Psikolog sebagai konselor berperan penting dalam proses pelaksanaan konseling. Hal ini dipertegas oleh
Hartono dan Soedarmadji (2015) bahwa counselor tidak dapat dipisahkan dari kata helping, artinya
counselor merujuk pada orangnya, sedangkan helping merujuk pada profesinya atau bidang
garapannya. Kesimpulannya, psikolog sebagai konselor adalah seseorang yang memiliki keahlian dalam
bidang pelayanan konseling sebagai tenaga profesional.

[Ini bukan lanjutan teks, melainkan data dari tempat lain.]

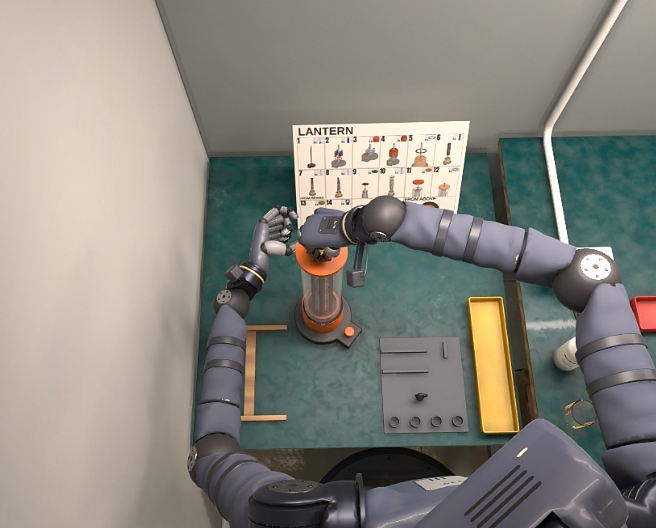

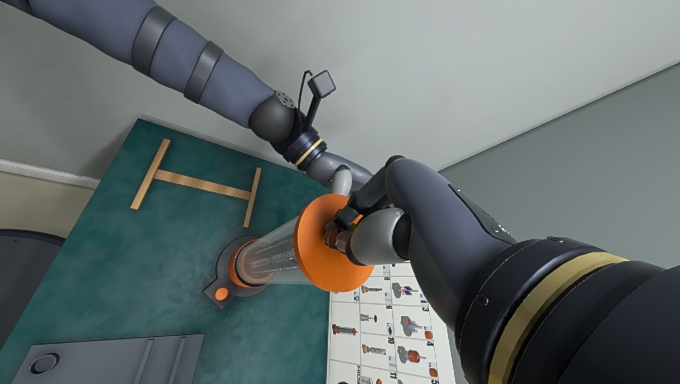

Psikolog berupaya membantu klien di bidang bimbingan dan konseling. Bimbingan dan konseling
memiliki tujuan umum dan khusus, yakni membantu individu agar dapat mencapai perkembangan
secara optimal sesuai dengan bakat, kemampuan, minat dan nilai-nilai, serta terpecahkan masalah-
masalah yang dihadapi individu (klien) sebagai tujuan umum. Tujuan umum bimbingan dan konseling,
meliputi: membantu individu agar dapat mandiri dengan ciri-ciri mampu memahami dan menerima
dirinya sendiri dan lingkungannya, membuat keputusan dan rencana yang realistik, mengarahkan diri
sendiri dengan keputusan dan rencananya itu serta pada akhirnya mewujudkan diri sendiri. Sedangkan
tujuan khususnya adalah langsung mengarah pada perkembangan klien dan masalah-masalah yang
dihadapi (Prayitno & Amti, 2013).

C. KESIMPULAN

Seorang asisten psikolog harus bisa meningkatkan proses interaksi terhadap siswa, karena proses
pembelajaran akan menjadi semakin bermakna jika setiap siswa sharing dan ini akan meningkatkan
pengetahuan tidak hanya bagi siswa tapi juga bagi guru. Hal ini akan menjadikan setiap individu yang
terlibat dalam pembelajaran tidak akan berkeinginan untuk pintar sendiri tetapi juga ada keinginan dan
motivasi untuk memberi ilmu dan informasi yang bermanfaat.

DAFTAR PUSTAKA

Surya, M. (2003). Psikologi konseling. Bandung: CV Pustaka Bani Quraisy

Willis, S.S. (2009). Konseling individual. Teori dan Praktik. Bandung: Alfabeta.

Hudojo, H. 1988. Mengajar Belajar Matematika. Jakarta: Depdikbud.

Hidayat, dkk. (2006). Bimbingan Anak Berkebutuhan Khusus. Bandung: UPI Press.